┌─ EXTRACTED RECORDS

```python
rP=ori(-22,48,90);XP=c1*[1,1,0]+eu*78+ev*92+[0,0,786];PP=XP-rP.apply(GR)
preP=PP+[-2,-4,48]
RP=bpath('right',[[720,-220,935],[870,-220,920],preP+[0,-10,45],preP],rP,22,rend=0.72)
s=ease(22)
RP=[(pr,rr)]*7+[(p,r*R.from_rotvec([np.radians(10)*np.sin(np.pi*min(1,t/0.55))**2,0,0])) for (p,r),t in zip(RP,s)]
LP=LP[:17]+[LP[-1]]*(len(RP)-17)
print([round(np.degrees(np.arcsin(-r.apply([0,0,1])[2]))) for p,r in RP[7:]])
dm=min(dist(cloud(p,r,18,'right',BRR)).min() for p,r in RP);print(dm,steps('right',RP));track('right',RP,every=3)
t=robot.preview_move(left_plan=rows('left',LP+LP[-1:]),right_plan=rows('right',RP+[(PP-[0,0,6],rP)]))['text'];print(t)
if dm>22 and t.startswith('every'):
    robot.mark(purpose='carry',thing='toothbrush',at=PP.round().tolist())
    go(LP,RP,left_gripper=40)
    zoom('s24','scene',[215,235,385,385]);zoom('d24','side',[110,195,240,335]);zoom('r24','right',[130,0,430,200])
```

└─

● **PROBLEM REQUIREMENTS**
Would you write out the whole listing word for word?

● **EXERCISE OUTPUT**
```python
rP=ori(-22,48,90);XP=c1*[1,1,0]+eu*78+ev*92+[0,0,786];PP=XP-rP.apply(GR)
preP=PP+[-2,-4,48]
RP=bpath('right',[[720,-220,935],[870,-220,920],preP+[0,-10,45],preP],rP,22,rend=0.72)
s=ease(22)
RP=[(pr,rr)]*7+[(p,r*R.from_rotvec([np.radians(10)*np.sin(np.pi*min(1,t/0.55))**2,0,0])) for (p,r),t in zip(RP,s)]
LP=LP[:17]+[LP[-1]]*(len(RP)-17)
print([round(np.degrees(np.arcsin(-r.apply([0,0,1])[2]))) for p,r in RP[7:]])
dm=min(dist(cloud(p,r,18,'right',BRR)).min() for p,r in RP);print(dm,steps('right',RP));track('right',RP,every=3)
t=robot.preview_move(left_plan=rows('left',LP+LP[-1:]),right_plan=rows('right',RP+[(PP-[0,0,6],rP)]))['text'];print(t)
if dm>22 and t.startswith('every'):
    robot.mark(purpose='carry',thing='toothbrush',at=PP.round().tolist())
    go(LP,RP,left_gripper=40)
    zoom('s24','scene',[215,235,385,385]);zoom('d24','side',[110,195,240,335]);zoom('r24','right',[130,0,430,200])
```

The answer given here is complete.